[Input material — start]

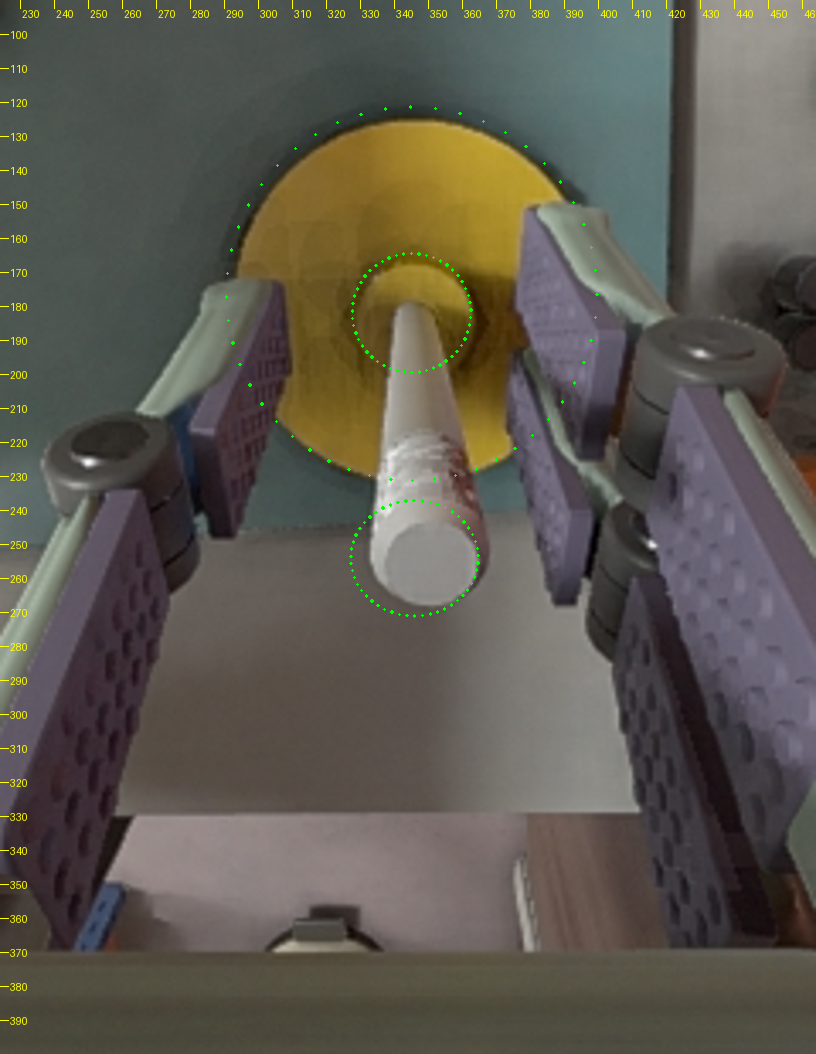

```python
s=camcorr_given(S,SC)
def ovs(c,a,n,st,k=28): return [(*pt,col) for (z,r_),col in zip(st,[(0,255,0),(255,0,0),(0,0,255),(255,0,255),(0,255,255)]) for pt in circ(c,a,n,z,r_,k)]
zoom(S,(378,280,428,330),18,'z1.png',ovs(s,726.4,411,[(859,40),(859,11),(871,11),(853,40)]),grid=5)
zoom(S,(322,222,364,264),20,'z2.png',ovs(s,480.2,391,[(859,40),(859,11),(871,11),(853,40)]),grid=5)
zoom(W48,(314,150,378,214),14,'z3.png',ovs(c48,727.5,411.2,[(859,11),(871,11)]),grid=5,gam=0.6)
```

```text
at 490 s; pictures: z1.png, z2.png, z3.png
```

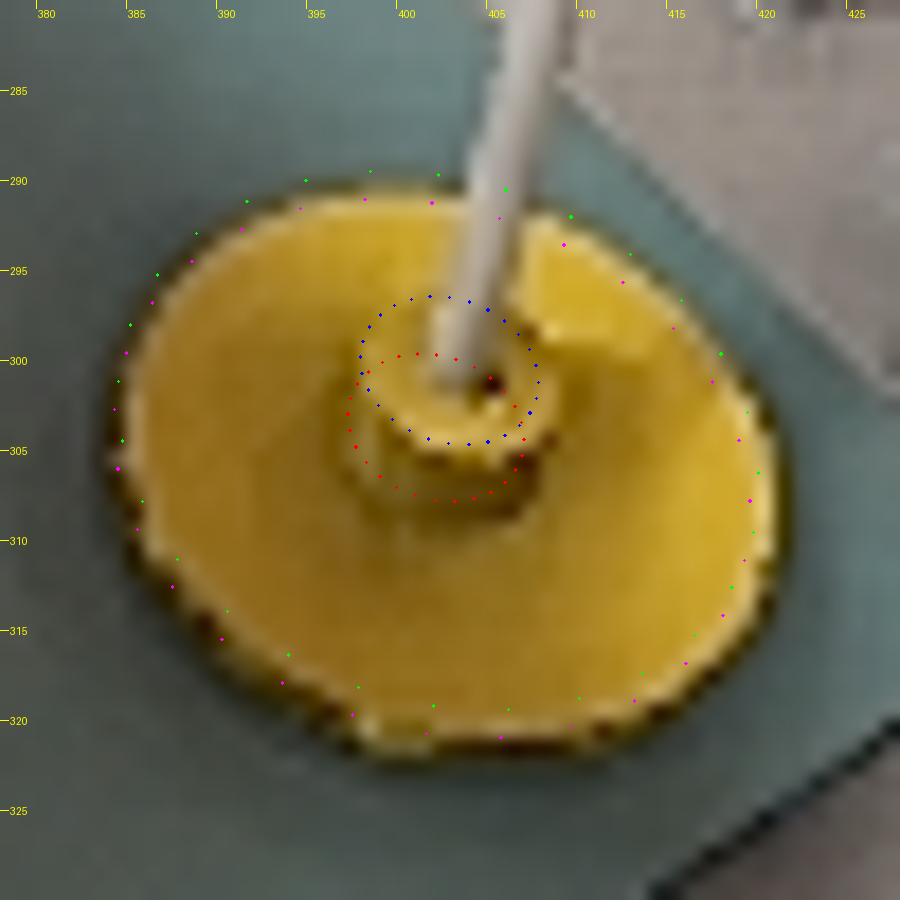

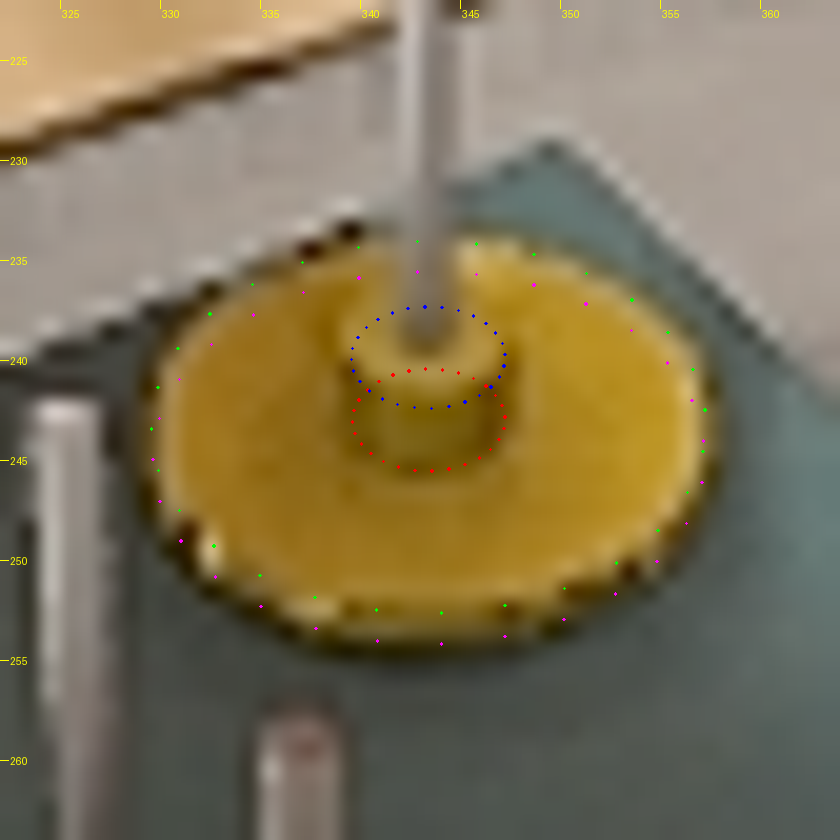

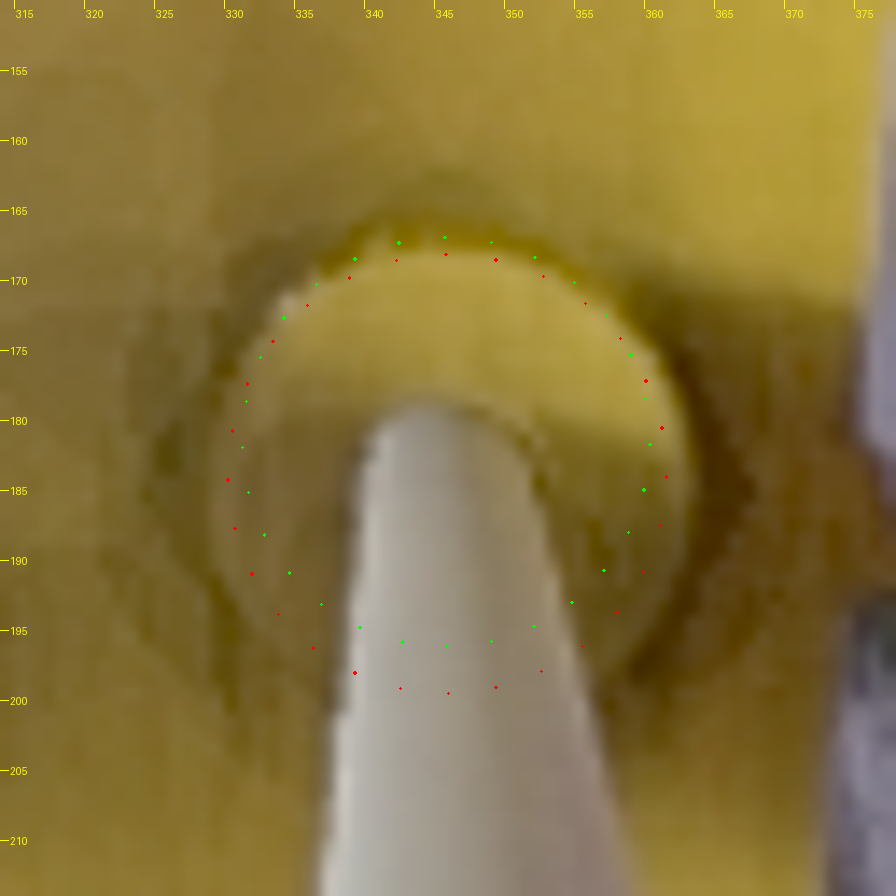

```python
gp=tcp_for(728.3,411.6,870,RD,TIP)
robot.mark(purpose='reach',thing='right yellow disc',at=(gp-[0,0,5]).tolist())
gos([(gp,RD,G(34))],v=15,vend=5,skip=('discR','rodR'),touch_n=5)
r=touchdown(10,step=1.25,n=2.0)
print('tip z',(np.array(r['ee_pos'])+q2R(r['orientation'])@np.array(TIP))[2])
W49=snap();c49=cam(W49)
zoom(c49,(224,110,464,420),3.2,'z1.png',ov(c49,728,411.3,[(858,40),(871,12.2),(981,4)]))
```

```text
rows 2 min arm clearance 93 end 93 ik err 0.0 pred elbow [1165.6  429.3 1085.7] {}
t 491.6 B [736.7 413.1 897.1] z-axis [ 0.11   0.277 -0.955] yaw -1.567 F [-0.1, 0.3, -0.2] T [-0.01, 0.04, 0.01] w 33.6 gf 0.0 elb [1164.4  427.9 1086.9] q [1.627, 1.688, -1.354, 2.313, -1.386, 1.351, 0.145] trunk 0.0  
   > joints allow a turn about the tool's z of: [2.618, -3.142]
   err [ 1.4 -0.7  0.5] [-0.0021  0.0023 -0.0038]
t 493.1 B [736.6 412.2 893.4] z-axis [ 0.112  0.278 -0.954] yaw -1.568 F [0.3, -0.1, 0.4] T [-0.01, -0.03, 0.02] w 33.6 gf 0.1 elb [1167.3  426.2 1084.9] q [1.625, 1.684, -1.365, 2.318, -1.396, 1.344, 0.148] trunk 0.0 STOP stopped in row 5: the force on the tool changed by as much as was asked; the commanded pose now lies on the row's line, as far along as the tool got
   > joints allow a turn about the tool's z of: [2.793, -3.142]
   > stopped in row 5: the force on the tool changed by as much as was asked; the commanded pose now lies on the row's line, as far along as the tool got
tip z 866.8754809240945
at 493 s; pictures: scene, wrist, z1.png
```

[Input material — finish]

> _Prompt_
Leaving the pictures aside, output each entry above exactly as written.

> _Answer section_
```python
s=camcorr_given(S,SC)
def ovs(c,a,n,st,k=28): return [(*pt,col) for (z,r_),col in zip(st,[(0,255,0),(255,0,0),(0,0,255),(255,0,255),(0,255,255)]) for pt in circ(c,a,n,z,r_,k)]
zoom(S,(378,280,428,330),18,'z1.png',ovs(s,726.4,411,[(859,40),(859,11),(871,11),(853,40)]),grid=5)
zoom(S,(322,222,364,264),20,'z2.png',ovs(s,480.2,391,[(859,40),(859,11),(871,11),(853,40)]),grid=5)
zoom(W48,(314,150,378,214),14,'z3.png',ovs(c48,727.5,411.2,[(859,11),(871,11)]),grid=5,gam=0.6)
```

```text
at 490 s; pictures: z1.png, z2.png, z3.png
```




```python
gp=tcp_for(728.3,411.6,870,RD,TIP)
robot.mark(purpose='reach',thing='right yellow disc',at=(gp-[0,0,5]).tolist())
gos([(gp,RD,G(34))],v=15,vend=5,skip=('discR','rodR'),touch_n=5)
r=touchdown(10,step=1.25,n=2.0)
print('tip z',(np.array(r['ee_pos'])+q2R(r['orientation'])@np.array(TIP))[2])
W49=snap();c49=cam(W49)
zoom(c49,(224,110,464,420),3.2,'z1.png',ov(c49,728,411.3,[(858,40),(871,12.2),(981,4)]))
```

```text
rows 2 min arm clearance 93 end 93 ik err 0.0 pred elbow [1165.6  429.3 1085.7] {}
t 491.6 B [736.7 413.1 897.1] z-axis [ 0.11   0.277 -0.955] yaw -1.567 F [-0.1, 0.3, -0.2] T [-0.01, 0.04, 0.01] w 33.6 gf 0.0 elb [1164.4  427.9 1086.9] q [1.627, 1.688, -1.354, 2.313, -1.386, 1.351, 0.145] trunk 0.0  
   > joints allow a turn about the tool's z of: [2.618, -3.142]
   err [ 1.4 -0.7  0.5] [-0.0021  0.0023 -0.0038]
t 493.1 B [736.6 412.2 893.4] z-axis [ 0.112  0.278 -0.954] yaw -1.568 F [0.3, -0.1, 0.4] T [-0.01, -0.03, 0.02] w 33.6 gf 0.1 elb [1167.3  426.2 1084.9] q [1.625, 1.684, -1.365, 2.318, -1.396, 1.344, 0.148] trunk 0.0 STOP stopped in row 5: the force on the tool changed by as much as was asked; the commanded pose now lies on the row's line, as far along as the tool got
   > joints allow a turn about the tool's z of: [2.793, -3.142]
   > stopped in row 5: the force on the tool changed by as much as was asked; the commanded pose now lies on the row's line, as far along as the tool got
tip z 866.8754809240945
at 493 s; pictures: scene, wrist, z1.png
```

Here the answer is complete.